Vous dites que cela peut être possible pour le prêtre ou le saint, mais pas pour ceux qui sont harcelés par les obligations quotidiennes : pour le cloître, mais pas pour le marché : pour le jour saint, mais pas pour le jour ouvrable, avec sa poussière et son vacarme. Cependant, puisque le Maître nous invite tous à demeurer en Lui, et ne s'attarde pas à limiter sa signification, ou à définir le caractère de ceux qui sont les bienvenus pour se tenir continuellement en Sa présence, nous devons en déduire qu'Il ne souhaite faire aucune distinction, mais admettre tous Ses serviteurs à partager le privilège lumineux et béni.
Mais notre pensée peut-elle s'occuper de deux choses à la fois ? Peut-être pas — pourtant, bien qu'il soit impossible pour la pensée d'entretenir plus d'un train d'idées à la fois, le cœur, avec toute sa sensibilité et sa profonde vie émotionnelle, est toujours et instantanément sensible à la présence ou à l'absence d'un objet aimé, même lorsque la pensée est très occupée.
L'orateur est conscient de la présence et de l'appréciation de son public, même lorsque son intellect est le plus occupé à fournir la pensée qu'il exprime. L'homme d'affaires, absorbé par le décompte de ses livres, tandis que sa femme s'occupe tranquillement de son travail à ses côtés, est conscient de sa douce présence, au moment même où il additionne la plus longue colonne de chiffres. La jeune mère est peut-être très occupée à la maison, à ranger les chambres des étages supérieurs, mais son cœur est toujours à l'affût du cri du bébé, dont le berceau se trouve à côté du feu de la cuisine. Ainsi, nous pouvons être pleinement occupés par nos pensées et nos actes, et pourtant notre cœur peut être en communion sainte et bénie avec notre Seigneur, comme
« une réalité vivante et lumineuse,
plus présente à la vision de la foi
que tout objet terrestre visible ;
Plus cher, plus intimement proche
Que même le lien terrestre le plus étroit. »
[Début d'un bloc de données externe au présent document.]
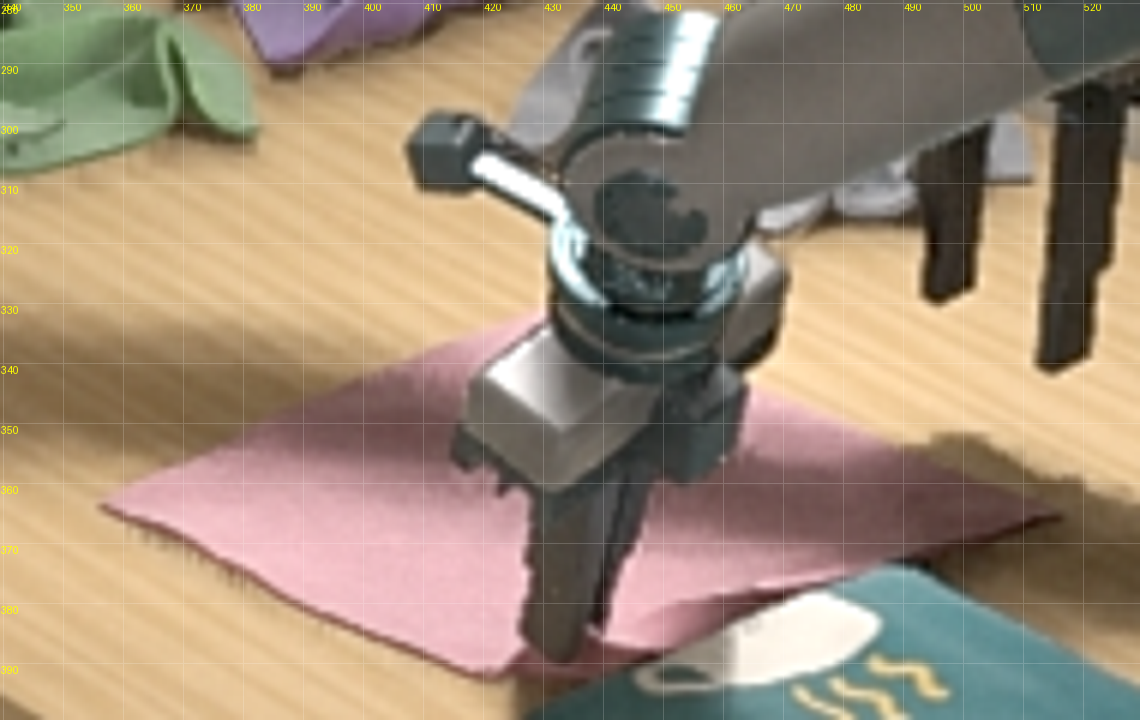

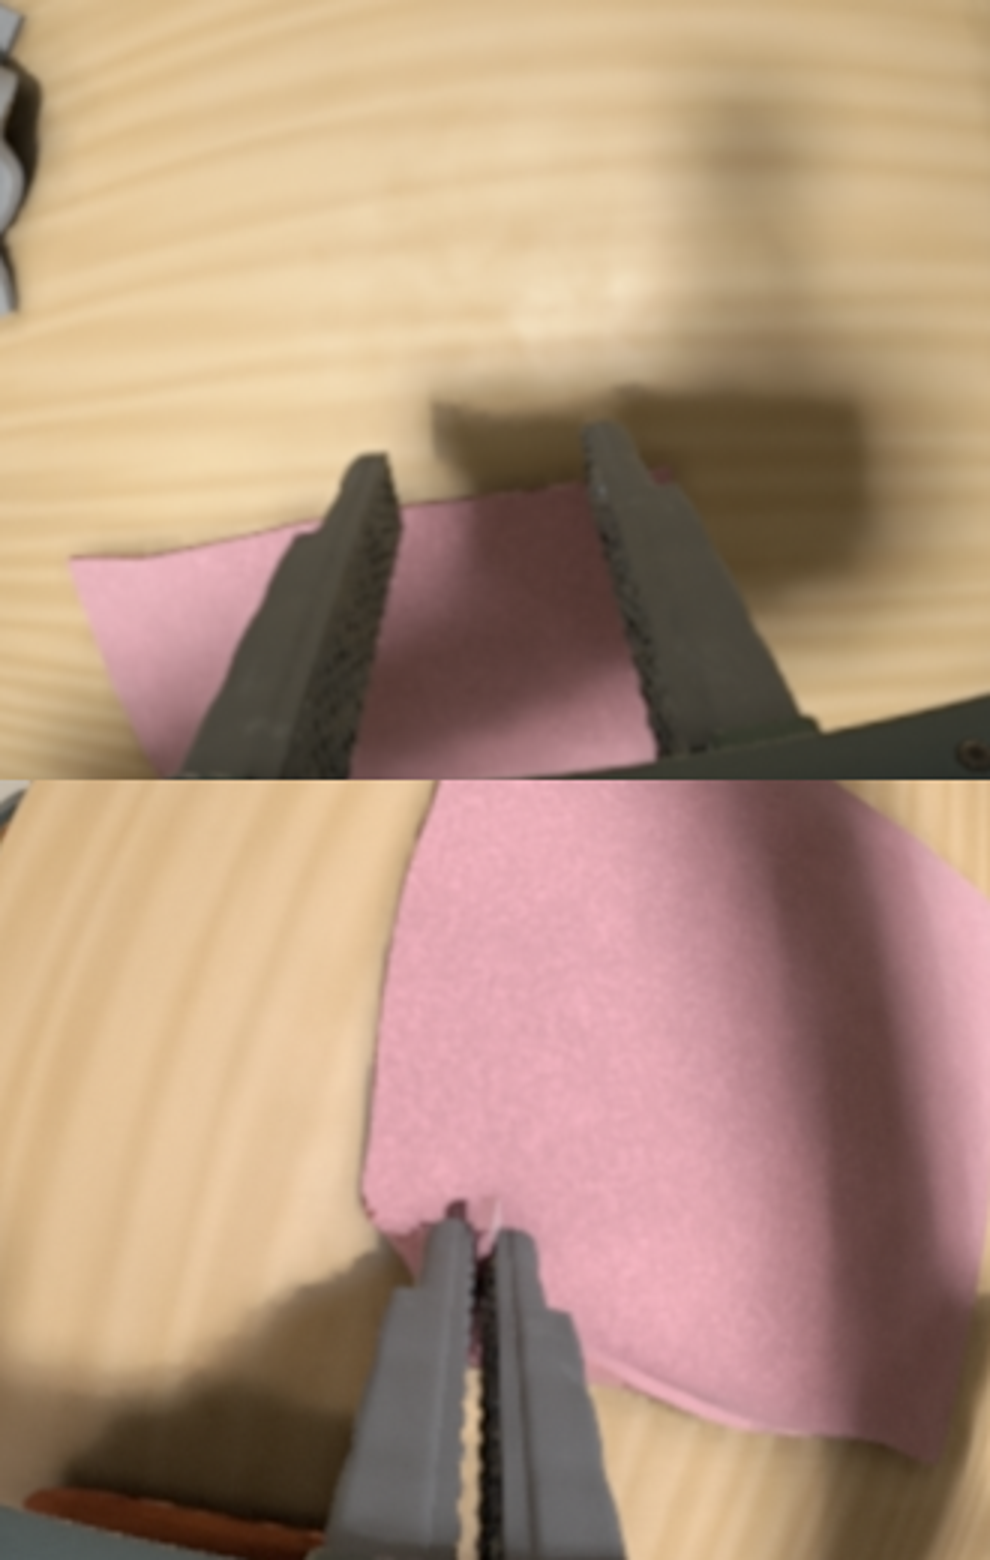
Mais avant que cette conscience bénie de la présence du Christ puisse être nôtre, nous devons connaître par expérience la signification des paroles de l'Apôtre : « Christ qui vit en moi. » (Galates 2:20) En fait, il y a une belle réciprocité dans cette présence intérieure. Nous demeurons EN LUI, parce qu'Il demeure EN nous. Dans les profondeurs translucides des mers du Sud, le voyageur est conscient de la variété infinie des éponges qui ondulent au gré du mouvement doux de la marée ; et l'océan est dans l'éponge, tandis que l'éponge est dans l'océan, illustrant l'habitation réciproque du croyant en Christ et de Christ dans le croyant. Prenez le tisonnier en fer que vous avez près de votre cheminée et placez-le au milieu des charbons ardents, et il deviendra bientôt rouge de chaleur, car le feu est en lui tandis qu'il est dans le feu. Le temps ne viendra-t-il pas où nous apprendrons le secret d'une vie de dévotion ardente et de zèle brûlant, parce que nous aurons maîtrisé la leçon selon laquelle le saint et le Sauveur demeurent l'un dans l'autre de façon réciproque?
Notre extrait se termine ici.